Son dernier roman, Oh, Canada, paru cet automne, s’avère en quelque sorte un signe annonciateur de sa mort puisqu’il traite d’un homme, au soir de sa vie, qui la raconte à un cinéaste curieux. À travers le récit de ce personnage, Russell Banks met en lumière les quelque 60 000 États-Uniens qui ont fui la guerre du Vietnam et qui ont reçu le statut de réfugiés au Canada sans jamais revenir dans leur pays d’origine. Le personnage se déleste de ses souvenirs, dévoilant au passage des secrets bien enfouis et aborde la mort qui vient avec lucidité. Bien qu’il se défende d’avoir écrit ses propres mémoires, Russell Banks a tout de même pu pousser sa réflexion sur sa fin imminente, lui qui se savait malade d’un cancer.

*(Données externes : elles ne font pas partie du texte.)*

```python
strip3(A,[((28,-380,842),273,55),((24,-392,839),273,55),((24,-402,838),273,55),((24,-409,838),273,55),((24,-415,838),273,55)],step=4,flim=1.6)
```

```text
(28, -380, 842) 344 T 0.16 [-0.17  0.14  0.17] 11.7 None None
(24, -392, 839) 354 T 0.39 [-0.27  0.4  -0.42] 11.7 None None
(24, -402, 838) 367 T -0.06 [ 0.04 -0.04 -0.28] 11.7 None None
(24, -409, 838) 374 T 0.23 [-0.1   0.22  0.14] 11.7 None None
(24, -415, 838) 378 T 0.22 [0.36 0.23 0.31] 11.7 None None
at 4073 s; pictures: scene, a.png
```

L’écrivain était connu notamment pour American darling, Pourfendeur de nuages et Continents à la dérive. Ses romans De beaux lendemains et Affliction ont été portés à l’écran. Il a remporté en 1985 le prix John-Dos Passos et il a été finaliste à deux reprises pour le prix Pulitzer. Il était membre de l’Académie américaine des arts et des lettres et a présidé le Parlement international des écrivains qui s’occupait de défendre les écrivains victimes de persécution, créé par Salman Rushdie. Russell Banks a enseigné l’écriture à l’Université de Princeton, côtoyant les autrices Joyce Carol Oates et Toni Morrison.

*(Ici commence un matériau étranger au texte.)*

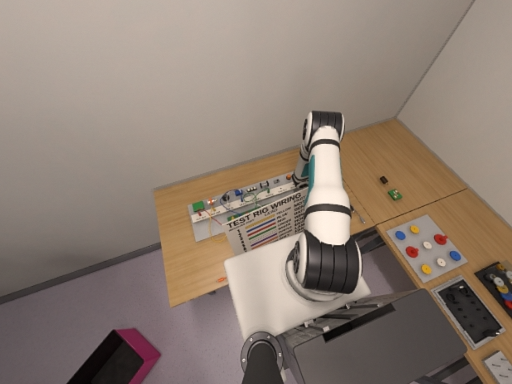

Curieux des autres, attentifs à leur bien-être, Russell Banks était à l’écoute des personnes issues de la classe ouvrière. Il prêtait sa plume aux plus démunis et était conscient de leurs difficultés à transcender leurs conditions. C’est un des géants de la littérature américaine qui vient de s’éteindre. Nos plus sincères condoléances à ses proches ainsi qu’à ses nombreux lecteurs.